Working Paper: The Conference on the Future of Europe - A New Model to Reform the EU?
Federico Fabbrini is Full Professor of Law at the Dublin City University, director of the DCU Brexit Institute and Charlemagne Prize Fellow 2019/2020. His first working paper – an analysis on the plan to innovate the European Union – is published within the current debates on the implementation of the conference idea and provides recommendations and an outlook on possible results.

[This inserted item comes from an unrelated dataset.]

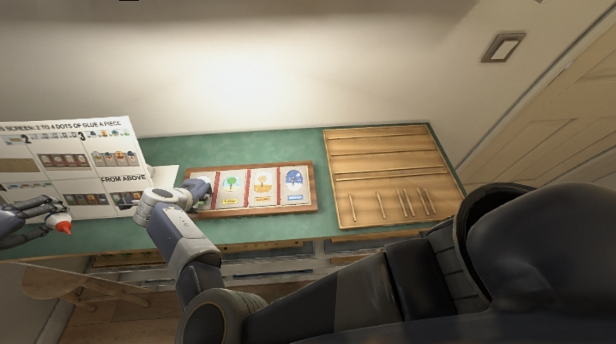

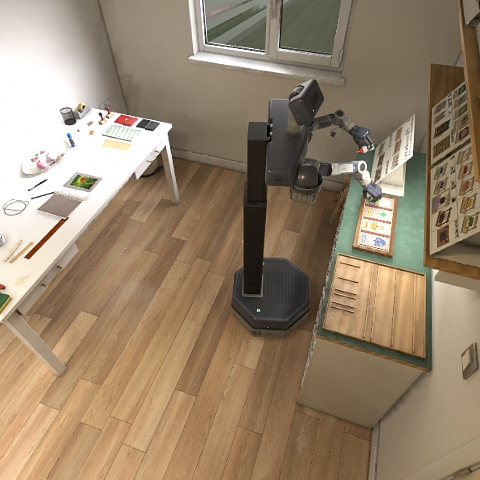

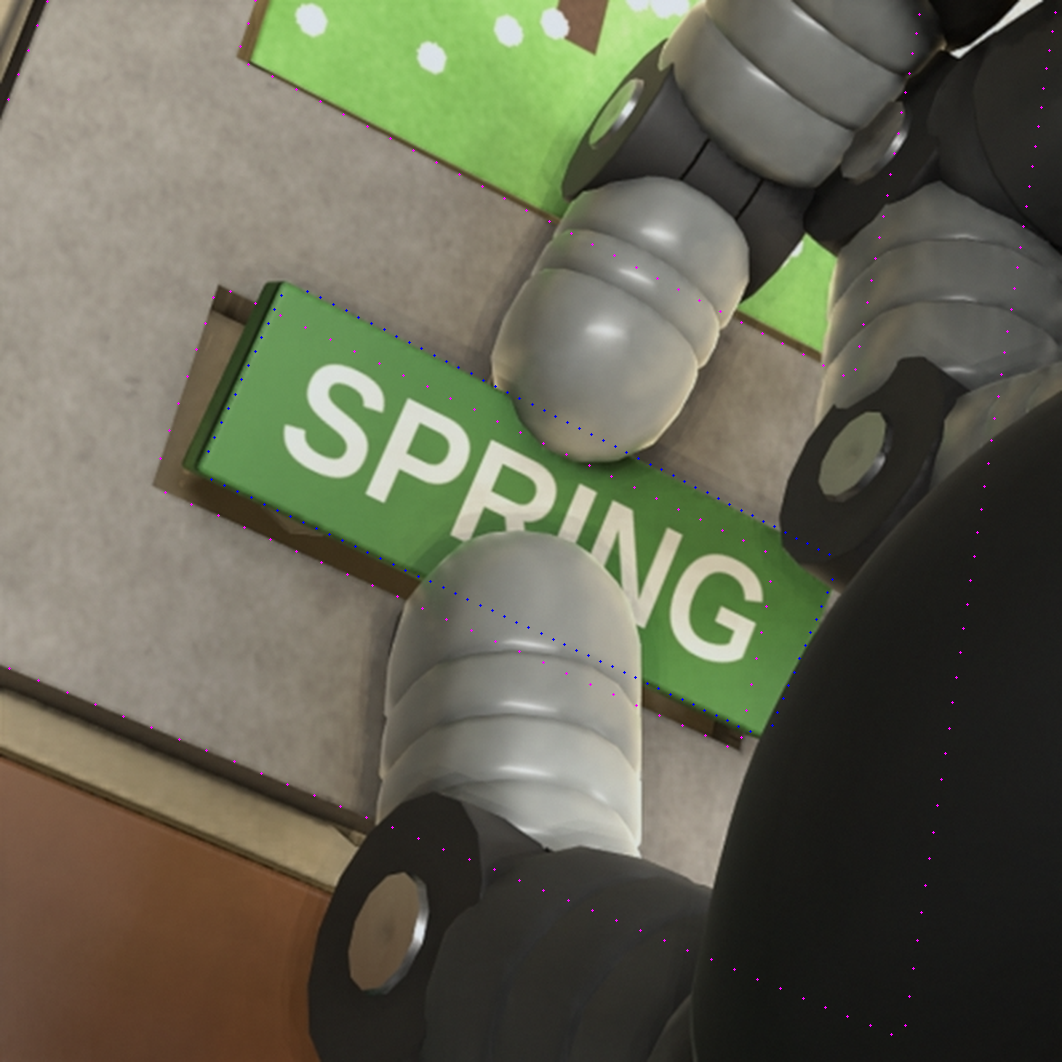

This research is supported by funds from the German Ministry of Foreign Affairs.
Abstract
The paper offers a first analysis of the recent plan to establish a Conference on the Future of Europe to reform the European Union (EU), comparing this initiative with two historical precedents to relaunch the EU – namely the Conference of Messina and the Convention on the Future of Europe – and considering the legal rules and political options for treaty reform in the contemporary EU. To this end, the paper overviews prior efforts to reform the EU, and points out the conditions that led to the success or failures of these initiatives. Subsequently it examines the technicalities of the EU treaty amendment rules and emphasizes the challenge towards treaty reform resulting from the need to obtain unanimous approval by all member states. The paper then assesses the increasing tendency by member states to use inter-se international treaties – particularly in response to the euro-crisis – and underlines how these have introduce new ratification rules, overcoming unanimity. Drawing lessons from these precedents, finally, the paper suggests what will be a condition for the success of the Conference on the Future of Europe, and argues that this should resolve to draft a new treaty – a Political Compact – designed to push forward integration among those member states that so wish.